Li S F, Parish R W
School of Botany, La Trobe University, Melbourne, Victoria, Australia.
Plant J. 1995 Dec;8(6):963-72. doi: 10.1046/j.1365-313x.1995.8060963.x.
Two novel myb-like genes (atmyb6 and atmyb7) were isolated from an Arabidopsis thaliana cDNA library. The entire proteins or the Myb domains encoded by the genes were expressed as fusion proteins in Escherichia coli. The DNA-binding domain of the murine c-Myb was also expressed in the same way for use in comparative studies. The fusion proteins were examined for their DNA-binding activity using the animal c-Myb DNA-binding site (MBS) and the binding site of the maize P gene product (PBS). The Myb domain of Atmyb6 bound to PBS more efficiently than to MBS. Complete Atmyb6 and Atmyb7 proteins preferentially bound to PBS but not MBS. This suggests that the in vitro binding consensus sequences for both Atmyb6 and Atmyb7 are similar to PBS. The binding of the Myb domain of Atmyb6 to both PBS and MBS raises the possibility that the protein recognizes multiple sequences in vivo. The third alpha-helix and three adjacent amino acids in the third repeat (R3) of c-Myb was replaced with the analogous sequence of Atmyb6 to create a chimeric Myb protein. This chimeric protein bound to PBS with a low affinity but failed to bind to MBS. Thus the binding pattern of the chimeric Myb protein is similar to that of the Atmyb6. This result suggests that the last 20 amino acids in the R3 repeat of Atmyb6 play a major role in DNA-binding.

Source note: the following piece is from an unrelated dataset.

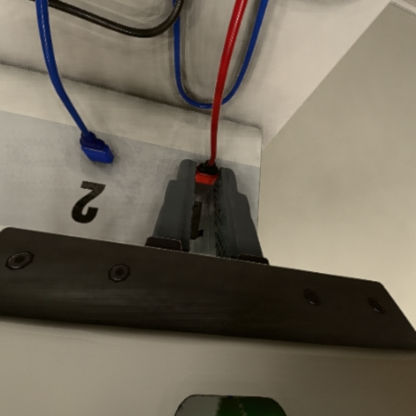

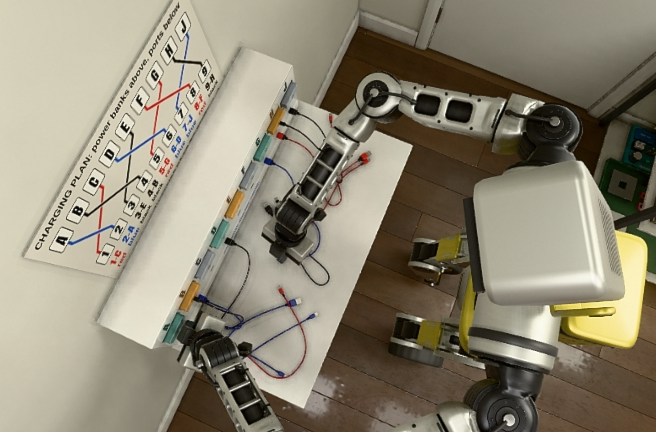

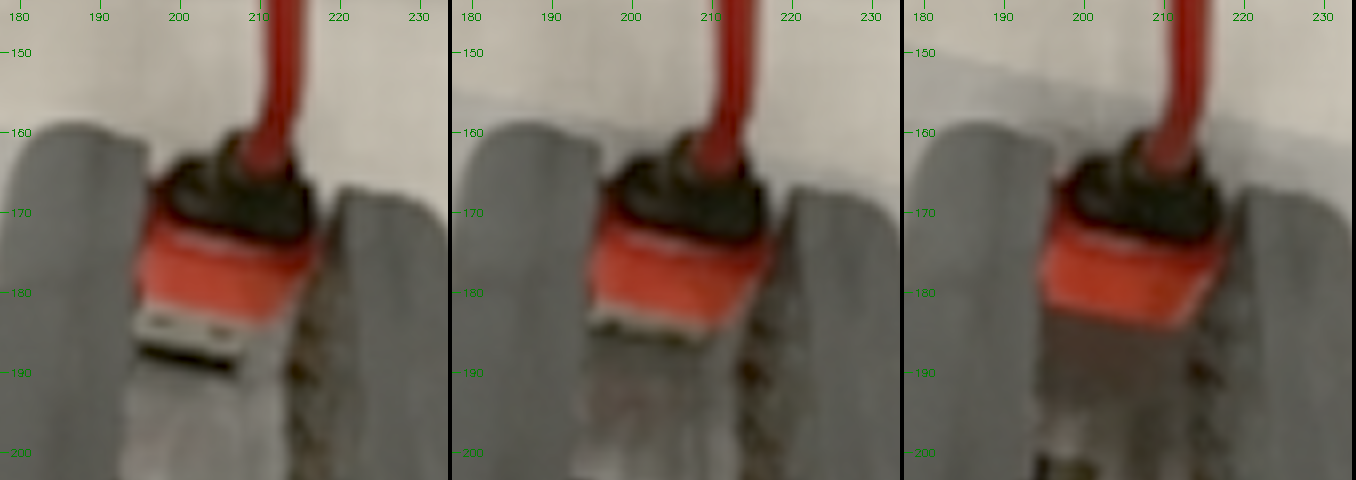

从拟南芥cDNA文库中分离出两个新的类myb基因(atmyb6和atmyb7)。这些基因编码的完整蛋白质或Myb结构域在大肠杆菌中作为融合蛋白表达。鼠源c-Myb的DNA结合结构域也以同样的方式表达用于比较研究。使用动物c-Myb DNA结合位点(MBS)和玉米P基因产物的结合位点(PBS)检测融合蛋白的DNA结合活性。Atmyb6的Myb结构域与PBS的结合效率高于与MBS的结合效率。完整的Atmyb6和Atmyb7蛋白优先结合PBS而非MBS。这表明Atmyb6和Atmyb7在体外的结合共有序列与PBS相似。Atmyb6的Myb结构域与PBS和MBS的结合增加了该蛋白在体内识别多个序列的可能性。将c-Myb第三个重复序列(R3)中的第三个α-螺旋和三个相邻氨基酸替换为Atmyb6的类似序列,构建了一个嵌合Myb蛋白。该嵌合蛋白与PBS的结合亲和力较低,但不能与MBS结合。因此,嵌合Myb蛋白的结合模式与Atmyb6相似。这一结果表明,Atmyb6的R3重复序列中的最后20个氨基酸在DNA结合中起主要作用。